O Desafio Do Napster
Não tem jeito. Assim como o vinil deu lugar ao CD, anos atrás, agora chegou a vez da Internet tomar o seu espaço como a grande virada na forma de ouvir música. São os muitos sites que permitem o download de músicas pela rede. Tudo começou com o MP3 que permite formatar no computador ou em MDs (mini-discos) as músicas escolhidas. Esse sistema, além de possibilitar ao usuário armazenar um número muito maior de músicas do que o CD permite, oferece a qualidade estéreo. Para os aficcionados é um deleite.
Toda essa facilidade está criando polêmica no mundo inteiro. O Napster é um programa que pode ser instalado gratuitamente em qualquer computador e permite a troca de arquivos musicais (para acessar é só digitar www.napster.com). Esse programa deixou os empresários da música mundial de cabelos em pé. Como receber os direitos autorais dessas músicas?
Criada a celeuma, a briga atualmente rola solta nos tribunais americanos, dividindo a classe. Músicos como os do grupo Mettalica são terminantemente contra e os Smashing Pumpkins acabam de distribuir 25 cópias de seu novo disco Machina 2 - The Friends & Enemies of Modern Music em sites como o Napster. Os roqueiros tomaram essa atitude como um ato de protesto contra a sua gravadora, a Virgin, lançando um disco por conta própria que não será vendido em loja e anunciando o fim da banda.
Mas a briga pelos direitos autorais dos artistas que são consumidos gratuitamente pela Internet está com os dias contados. As grandes gravadoras como a Sony, encontraram uma maneira de garantir estes direitos. Já existem mais de 25 sites no mundo inteiro onde os artistas recebem pelo tempo que foram ouvidos ou copiados na rede. No Brasil, essa tecnologia deve chegar a partir da semana que vem.

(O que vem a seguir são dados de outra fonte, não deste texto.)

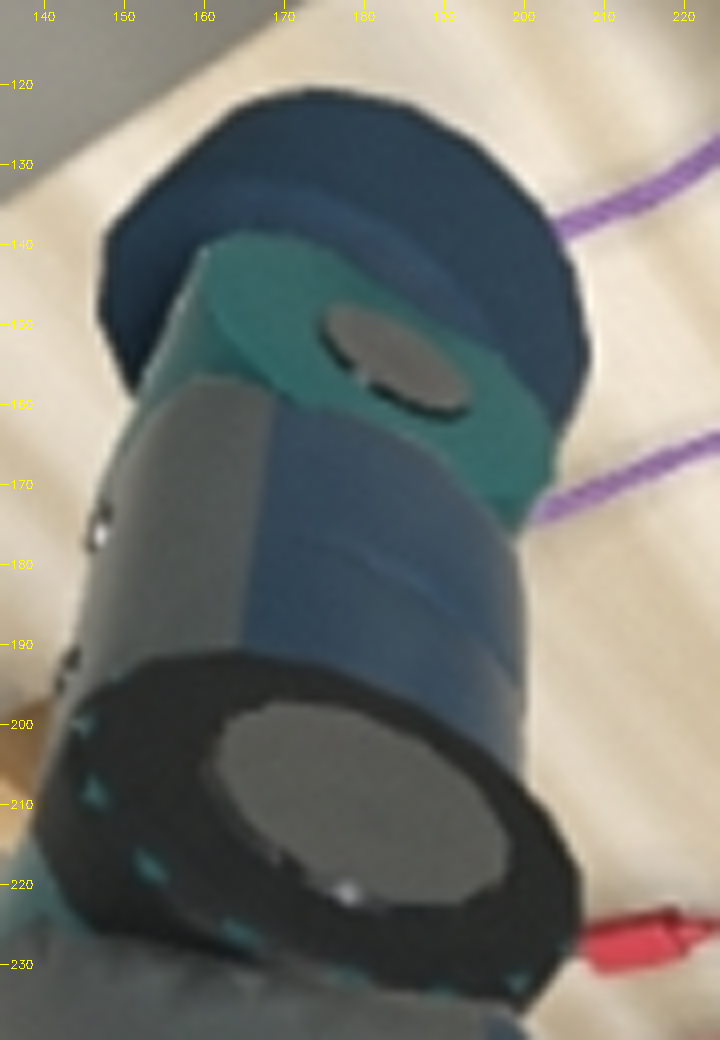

A Everad, empresa que desenvolveu a tecnologia responsável pela garantia dos direitos autorais aos artistas consumidos na Internet, já está instalada no país. Através do novo sistema, as audições são criptografadas e auditadas. A remuneração vem dos anunciantes que ficam aparecendo na tela, em formato de bunners eletrônicos, enquanto o internauta estiver ouvindo a música.

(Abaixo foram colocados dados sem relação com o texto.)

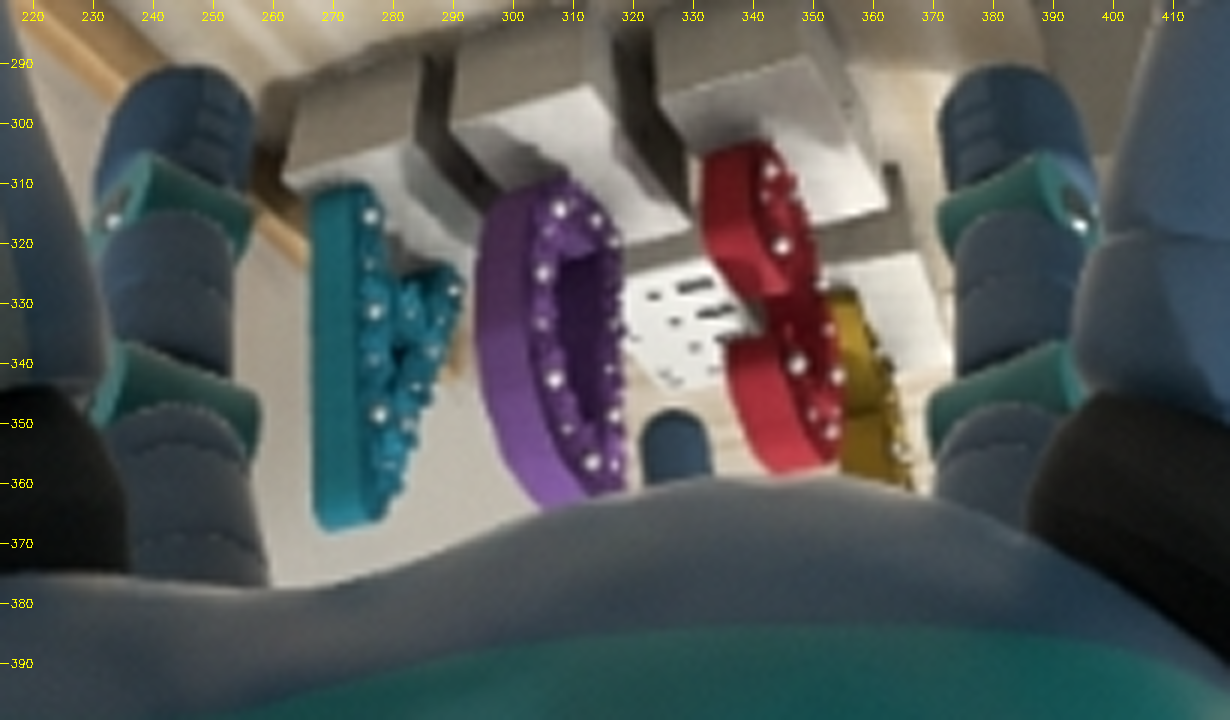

O cantor e compositor Lobão é um dos artistas que vai participar do Everad. Ele acredita que a discussão em torno do consumo virtual está chegando ao fim. Desde a invenção de Gutenberg que a questão dos direitos autorais vem sofrendo alterações, adaptações para que ninguém saia perdendo. Agora não vai ser diferente. Lobão acredita que existe uma neofobia, que as pessoas ficam apavoradas com as novidades surgidas no mundo virtual, mas, segundo ele é uma questão de tempo para as pessoas se acostumarem.
Para o diretor da Rádio Educativa do Paraná, José de Melo, independentemente do surgimento de programas que garantam os direitos autorais aos músicos, o consumo de música virtual é uma grande saída para os artistas novos que ainda não tiveram chance de divulgar seus trabalhos. Esse é um esquema que veio para ficar. Na Internet, não há muito controle mesmo, e esse é o lado interessante dela, acaba com o monopólio. Os artistas que não têm apoio das grandes gravadoras podem divulgar o seu trabalho e serem ouvidos no mundo inteiro.